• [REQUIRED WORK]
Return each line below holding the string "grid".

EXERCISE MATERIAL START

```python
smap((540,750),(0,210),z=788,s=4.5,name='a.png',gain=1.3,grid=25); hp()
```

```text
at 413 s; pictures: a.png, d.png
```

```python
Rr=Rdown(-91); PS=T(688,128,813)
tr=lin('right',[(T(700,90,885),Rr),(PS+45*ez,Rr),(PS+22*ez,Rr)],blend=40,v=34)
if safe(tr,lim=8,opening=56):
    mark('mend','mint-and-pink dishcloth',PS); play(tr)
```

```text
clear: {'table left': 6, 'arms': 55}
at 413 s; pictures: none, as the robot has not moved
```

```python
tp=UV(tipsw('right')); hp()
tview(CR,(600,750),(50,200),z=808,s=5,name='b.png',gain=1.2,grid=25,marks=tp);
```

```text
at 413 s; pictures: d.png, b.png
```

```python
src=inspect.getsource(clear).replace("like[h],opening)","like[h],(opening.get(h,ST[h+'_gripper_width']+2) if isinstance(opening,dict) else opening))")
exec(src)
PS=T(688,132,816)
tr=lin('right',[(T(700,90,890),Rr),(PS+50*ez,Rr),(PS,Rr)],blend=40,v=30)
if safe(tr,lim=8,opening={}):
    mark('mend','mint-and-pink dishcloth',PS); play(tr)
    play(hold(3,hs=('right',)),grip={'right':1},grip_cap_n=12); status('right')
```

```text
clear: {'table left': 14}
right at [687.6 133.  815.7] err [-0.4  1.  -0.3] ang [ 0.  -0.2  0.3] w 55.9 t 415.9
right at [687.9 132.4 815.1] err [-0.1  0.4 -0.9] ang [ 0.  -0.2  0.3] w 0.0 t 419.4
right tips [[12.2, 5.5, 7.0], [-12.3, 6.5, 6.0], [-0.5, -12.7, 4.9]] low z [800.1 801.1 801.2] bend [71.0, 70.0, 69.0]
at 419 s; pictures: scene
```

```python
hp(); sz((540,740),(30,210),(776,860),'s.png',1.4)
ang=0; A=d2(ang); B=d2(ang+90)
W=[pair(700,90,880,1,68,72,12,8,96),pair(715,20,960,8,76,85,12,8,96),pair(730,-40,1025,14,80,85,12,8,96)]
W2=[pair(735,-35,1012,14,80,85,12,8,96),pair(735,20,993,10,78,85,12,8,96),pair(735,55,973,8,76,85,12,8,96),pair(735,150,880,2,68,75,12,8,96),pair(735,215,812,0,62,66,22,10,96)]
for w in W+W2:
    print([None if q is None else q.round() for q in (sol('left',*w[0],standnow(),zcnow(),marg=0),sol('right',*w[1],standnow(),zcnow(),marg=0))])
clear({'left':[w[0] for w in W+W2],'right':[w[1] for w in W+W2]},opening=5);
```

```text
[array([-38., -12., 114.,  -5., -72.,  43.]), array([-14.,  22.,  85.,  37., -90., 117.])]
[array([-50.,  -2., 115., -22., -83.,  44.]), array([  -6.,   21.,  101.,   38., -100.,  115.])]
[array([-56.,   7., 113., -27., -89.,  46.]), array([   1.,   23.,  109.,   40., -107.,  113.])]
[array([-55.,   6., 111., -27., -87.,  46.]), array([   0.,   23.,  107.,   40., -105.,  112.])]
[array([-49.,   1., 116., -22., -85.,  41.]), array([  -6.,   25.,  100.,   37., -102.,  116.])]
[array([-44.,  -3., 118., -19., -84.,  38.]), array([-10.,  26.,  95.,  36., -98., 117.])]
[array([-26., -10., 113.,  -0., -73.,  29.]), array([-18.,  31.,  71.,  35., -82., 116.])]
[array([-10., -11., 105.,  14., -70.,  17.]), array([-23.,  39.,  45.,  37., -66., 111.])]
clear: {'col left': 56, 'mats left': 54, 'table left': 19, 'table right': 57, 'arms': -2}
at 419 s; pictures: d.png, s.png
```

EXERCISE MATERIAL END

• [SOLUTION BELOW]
smap((540,750),(0,210),z=788,s=4.5,name='a.png',gain=1.3,grid=25); hp()
tview(CR,(600,750),(50,200),z=808,s=5,name='b.png',gain=1.2,grid=25,marks=tp);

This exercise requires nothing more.